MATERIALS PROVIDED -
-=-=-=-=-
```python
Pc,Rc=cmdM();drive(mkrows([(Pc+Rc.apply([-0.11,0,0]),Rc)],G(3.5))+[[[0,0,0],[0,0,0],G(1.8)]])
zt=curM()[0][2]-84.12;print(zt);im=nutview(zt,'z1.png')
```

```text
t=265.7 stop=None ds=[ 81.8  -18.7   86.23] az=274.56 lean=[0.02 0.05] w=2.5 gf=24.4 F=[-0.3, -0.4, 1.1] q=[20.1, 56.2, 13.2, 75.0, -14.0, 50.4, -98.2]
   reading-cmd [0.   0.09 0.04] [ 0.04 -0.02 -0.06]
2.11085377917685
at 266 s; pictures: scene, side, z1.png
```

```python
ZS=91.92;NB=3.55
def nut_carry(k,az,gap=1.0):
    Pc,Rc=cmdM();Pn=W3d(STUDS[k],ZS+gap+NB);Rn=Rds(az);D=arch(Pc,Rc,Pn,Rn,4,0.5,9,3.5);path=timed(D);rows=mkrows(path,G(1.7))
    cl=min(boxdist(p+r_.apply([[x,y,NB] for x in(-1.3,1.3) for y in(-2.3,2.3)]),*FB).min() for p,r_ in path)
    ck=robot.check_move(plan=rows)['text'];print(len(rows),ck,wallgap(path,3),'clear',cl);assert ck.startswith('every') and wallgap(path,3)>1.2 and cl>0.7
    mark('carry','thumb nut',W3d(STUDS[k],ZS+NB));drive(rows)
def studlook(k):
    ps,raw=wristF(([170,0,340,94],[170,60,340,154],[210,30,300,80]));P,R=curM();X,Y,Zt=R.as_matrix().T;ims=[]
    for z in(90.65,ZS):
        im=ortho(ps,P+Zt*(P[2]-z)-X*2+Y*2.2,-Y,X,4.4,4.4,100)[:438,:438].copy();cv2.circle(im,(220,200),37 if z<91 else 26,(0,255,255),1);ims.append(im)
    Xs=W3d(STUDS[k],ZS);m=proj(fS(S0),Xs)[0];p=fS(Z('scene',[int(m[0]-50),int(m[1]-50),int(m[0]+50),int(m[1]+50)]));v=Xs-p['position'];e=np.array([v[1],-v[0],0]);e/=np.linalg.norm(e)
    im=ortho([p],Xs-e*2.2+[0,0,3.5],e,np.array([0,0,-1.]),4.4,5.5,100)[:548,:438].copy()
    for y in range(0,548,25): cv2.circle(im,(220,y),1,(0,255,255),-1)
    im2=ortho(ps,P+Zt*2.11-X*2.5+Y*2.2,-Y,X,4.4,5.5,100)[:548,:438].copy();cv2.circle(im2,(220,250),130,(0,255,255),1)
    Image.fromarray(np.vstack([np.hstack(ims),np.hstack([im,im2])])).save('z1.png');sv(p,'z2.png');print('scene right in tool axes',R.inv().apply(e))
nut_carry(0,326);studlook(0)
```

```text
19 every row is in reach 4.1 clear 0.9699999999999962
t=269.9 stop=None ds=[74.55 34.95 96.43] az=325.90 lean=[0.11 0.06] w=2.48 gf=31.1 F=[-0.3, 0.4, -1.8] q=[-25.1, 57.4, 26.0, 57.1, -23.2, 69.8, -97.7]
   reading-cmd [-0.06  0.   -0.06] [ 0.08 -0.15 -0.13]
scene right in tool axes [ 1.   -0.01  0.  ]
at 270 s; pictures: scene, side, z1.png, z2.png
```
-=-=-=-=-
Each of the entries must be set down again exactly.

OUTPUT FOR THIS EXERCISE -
```python
Pc,Rc=cmdM();drive(mkrows([(Pc+Rc.apply([-0.11,0,0]),Rc)],G(3.5))+[[[0,0,0],[0,0,0],G(1.8)]])
zt=curM()[0][2]-84.12;print(zt);im=nutview(zt,'z1.png')
```

```text
t=265.7 stop=None ds=[ 81.8  -18.7   86.23] az=274.56 lean=[0.02 0.05] w=2.5 gf=24.4 F=[-0.3, -0.4, 1.1] q=[20.1, 56.2, 13.2, 75.0, -14.0, 50.4, -98.2]
   reading-cmd [0.   0.09 0.04] [ 0.04 -0.02 -0.06]
2.11085377917685
at 266 s; pictures: scene, side, z1.png
```

```python
ZS=91.92;NB=3.55
def nut_carry(k,az,gap=1.0):
    Pc,Rc=cmdM();Pn=W3d(STUDS[k],ZS+gap+NB);Rn=Rds(az);D=arch(Pc,Rc,Pn,Rn,4,0.5,9,3.5);path=timed(D);rows=mkrows(path,G(1.7))
    cl=min(boxdist(p+r_.apply([[x,y,NB] for x in(-1.3,1.3) for y in(-2.3,2.3)]),*FB).min() for p,r_ in path)
    ck=robot.check_move(plan=rows)['text'];print(len(rows),ck,wallgap(path,3),'clear',cl);assert ck.startswith('every') and wallgap(path,3)>1.2 and cl>0.7
    mark('carry','thumb nut',W3d(STUDS[k],ZS+NB));drive(rows)
def studlook(k):
    ps,raw=wristF(([170,0,340,94],[170,60,340,154],[210,30,300,80]));P,R=curM();X,Y,Zt=R.as_matrix().T;ims=[]
    for z in(90.65,ZS):
        im=ortho(ps,P+Zt*(P[2]-z)-X*2+Y*2.2,-Y,X,4.4,4.4,100)[:438,:438].copy();cv2.circle(im,(220,200),37 if z<91 else 26,(0,255,255),1);ims.append(im)
    Xs=W3d(STUDS[k],ZS);m=proj(fS(S0),Xs)[0];p=fS(Z('scene',[int(m[0]-50),int(m[1]-50),int(m[0]+50),int(m[1]+50)]));v=Xs-p['position'];e=np.array([v[1],-v[0],0]);e/=np.linalg.norm(e)
    im=ortho([p],Xs-e*2.2+[0,0,3.5],e,np.array([0,0,-1.]),4.4,5.5,100)[:548,:438].copy()
    for y in range(0,548,25): cv2.circle(im,(220,y),1,(0,255,255),-1)
    im2=ortho(ps,P+Zt*2.11-X*2.5+Y*2.2,-Y,X,4.4,5.5,100)[:548,:438].copy();cv2.circle(im2,(220,250),130,(0,255,255),1)
    Image.fromarray(np.vstack([np.hstack(ims),np.hstack([im,im2])])).save('z1.png');sv(p,'z2.png');print('scene right in tool axes',R.inv().apply(e))
nut_carry(0,326);studlook(0)
```

```text
19 every row is in reach 4.1 clear 0.9699999999999962
t=269.9 stop=None ds=[74.55 34.95 96.43] az=325.90 lean=[0.11 0.06] w=2.48 gf=31.1 F=[-0.3, 0.4, -1.8] q=[-25.1, 57.4, 26.0, 57.1, -23.2, 69.8, -97.7]
   reading-cmd [-0.06  0.   -0.06] [ 0.08 -0.15 -0.13]
scene right in tool axes [ 1.   -0.01  0.  ]
at 270 s; pictures: scene, side, z1.png, z2.png
```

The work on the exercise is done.